[Missionary Travels and Researches in South Africa by David Livingstone]@TWC D-Link bookMissionary Travels and Researches in South Africa CHAPTER 7 50/51
The eggs have a strong, disagreeable flavor, which only the keen appetite of the Desert can reconcile one to.
The Hottentots use their trowsers to carry home the twenty or twenty-five eggs usually found in a nest; and it has happened that an Englishman, intending to imitate this knowing dodge, comes to the wagons with blistered legs, and, after great toil, finds all the eggs uneatable, from having been some time sat upon.
Our countrymen invariably do best when they continue to think, speak, and act in their own proper character. The food of the ostrich consists of pods and seeds of different kinds of leguminous plants, with leaves of various plants; and, as these are often hard and dry, he picks up a great quantity of pebbles, many of which are as large as marbles.

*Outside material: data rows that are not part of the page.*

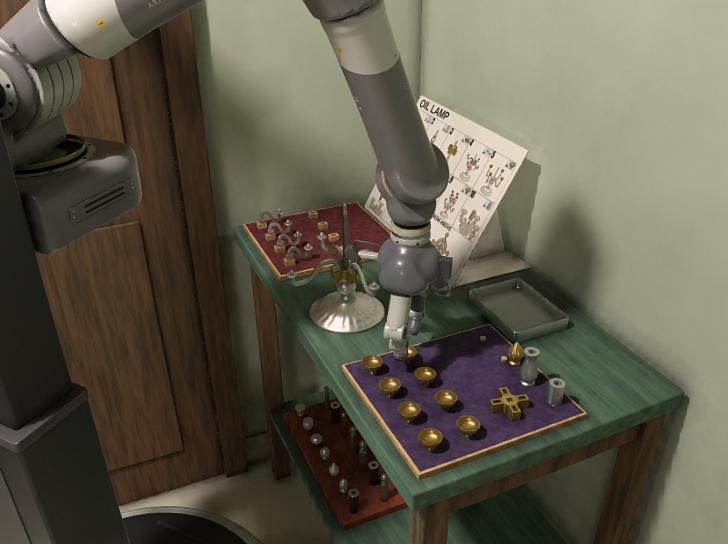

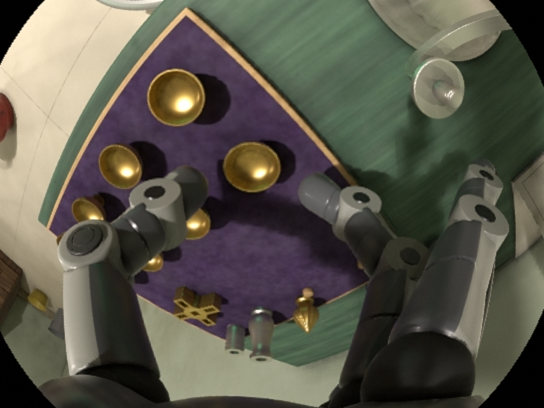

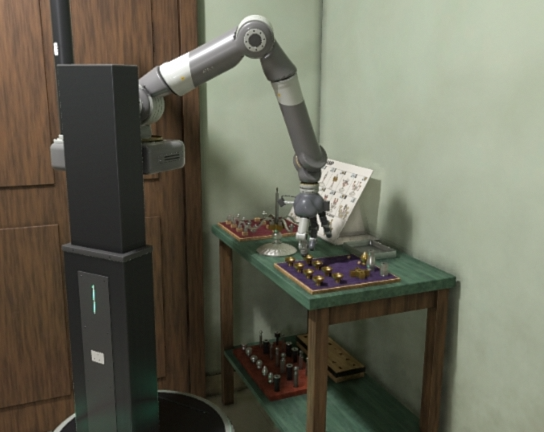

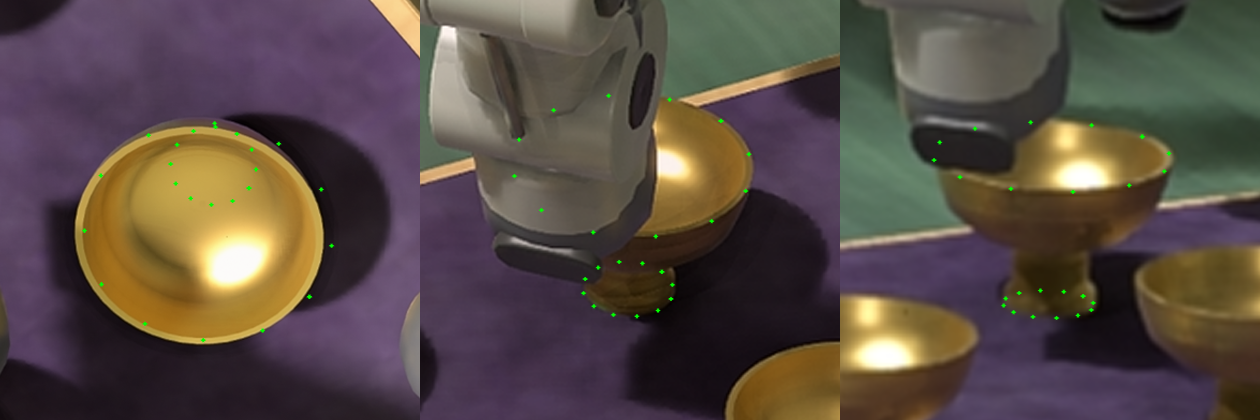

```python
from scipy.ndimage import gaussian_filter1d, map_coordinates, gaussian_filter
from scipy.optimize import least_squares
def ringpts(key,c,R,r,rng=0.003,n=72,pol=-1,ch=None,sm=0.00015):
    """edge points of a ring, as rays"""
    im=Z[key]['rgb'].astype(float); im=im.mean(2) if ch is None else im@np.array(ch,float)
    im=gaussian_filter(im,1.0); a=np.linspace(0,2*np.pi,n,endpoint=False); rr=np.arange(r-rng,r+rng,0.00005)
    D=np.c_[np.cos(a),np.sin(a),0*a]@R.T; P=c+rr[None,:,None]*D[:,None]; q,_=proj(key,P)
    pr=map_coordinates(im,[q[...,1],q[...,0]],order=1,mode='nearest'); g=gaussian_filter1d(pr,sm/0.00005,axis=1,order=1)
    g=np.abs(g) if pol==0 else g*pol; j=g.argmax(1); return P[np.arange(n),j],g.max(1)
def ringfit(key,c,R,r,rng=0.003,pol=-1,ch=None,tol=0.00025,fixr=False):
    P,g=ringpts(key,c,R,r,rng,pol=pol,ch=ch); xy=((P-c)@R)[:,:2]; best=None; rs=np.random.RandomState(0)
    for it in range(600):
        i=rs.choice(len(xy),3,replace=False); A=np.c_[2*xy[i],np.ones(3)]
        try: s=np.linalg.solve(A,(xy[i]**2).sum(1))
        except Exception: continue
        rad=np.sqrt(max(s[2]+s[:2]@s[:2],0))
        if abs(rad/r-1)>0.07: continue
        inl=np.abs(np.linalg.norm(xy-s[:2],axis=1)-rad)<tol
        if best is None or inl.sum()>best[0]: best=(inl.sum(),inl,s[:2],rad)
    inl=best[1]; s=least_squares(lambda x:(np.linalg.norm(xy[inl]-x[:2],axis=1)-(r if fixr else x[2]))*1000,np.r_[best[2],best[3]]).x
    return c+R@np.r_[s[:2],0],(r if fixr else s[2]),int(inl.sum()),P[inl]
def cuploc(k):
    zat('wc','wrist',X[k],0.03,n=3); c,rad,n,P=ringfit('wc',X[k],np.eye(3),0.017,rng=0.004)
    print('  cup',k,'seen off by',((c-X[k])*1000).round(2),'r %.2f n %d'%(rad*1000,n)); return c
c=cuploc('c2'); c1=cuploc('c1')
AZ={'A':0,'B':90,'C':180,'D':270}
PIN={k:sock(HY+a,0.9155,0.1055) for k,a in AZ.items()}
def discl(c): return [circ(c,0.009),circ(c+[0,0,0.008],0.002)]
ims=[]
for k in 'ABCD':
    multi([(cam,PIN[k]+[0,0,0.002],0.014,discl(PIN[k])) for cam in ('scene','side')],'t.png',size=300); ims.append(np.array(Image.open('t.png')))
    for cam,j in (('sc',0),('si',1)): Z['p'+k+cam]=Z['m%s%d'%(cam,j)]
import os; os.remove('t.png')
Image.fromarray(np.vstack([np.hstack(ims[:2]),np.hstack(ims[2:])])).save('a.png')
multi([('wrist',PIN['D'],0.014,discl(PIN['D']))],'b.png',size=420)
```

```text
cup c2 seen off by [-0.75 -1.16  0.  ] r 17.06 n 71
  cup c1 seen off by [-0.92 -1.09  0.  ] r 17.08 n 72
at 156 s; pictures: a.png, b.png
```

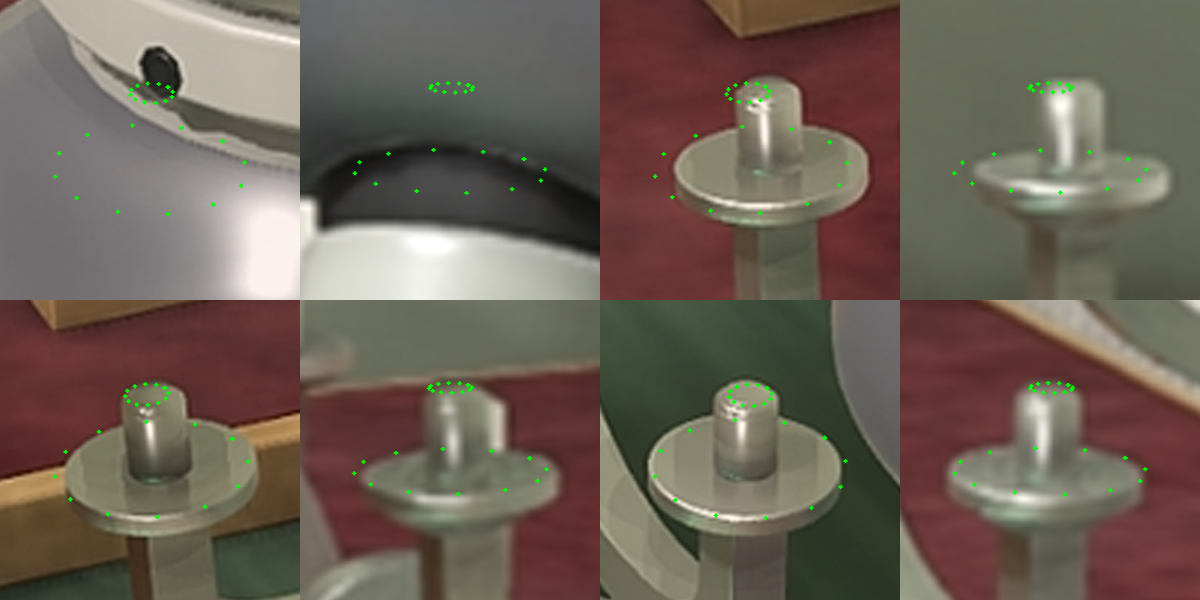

He picks up also some small bulbs, and occasionally a wild melon to afford moisture, for one was found with a melon which had choked him by sticking in his throat.
It requires the utmost address of the Bushmen, crawling for miles on their stomachs, to stalk them successfully; yet the quantity of feathers collected annually shows that the numbers slain must be considerable, as each bird has only a few in the wings and tail.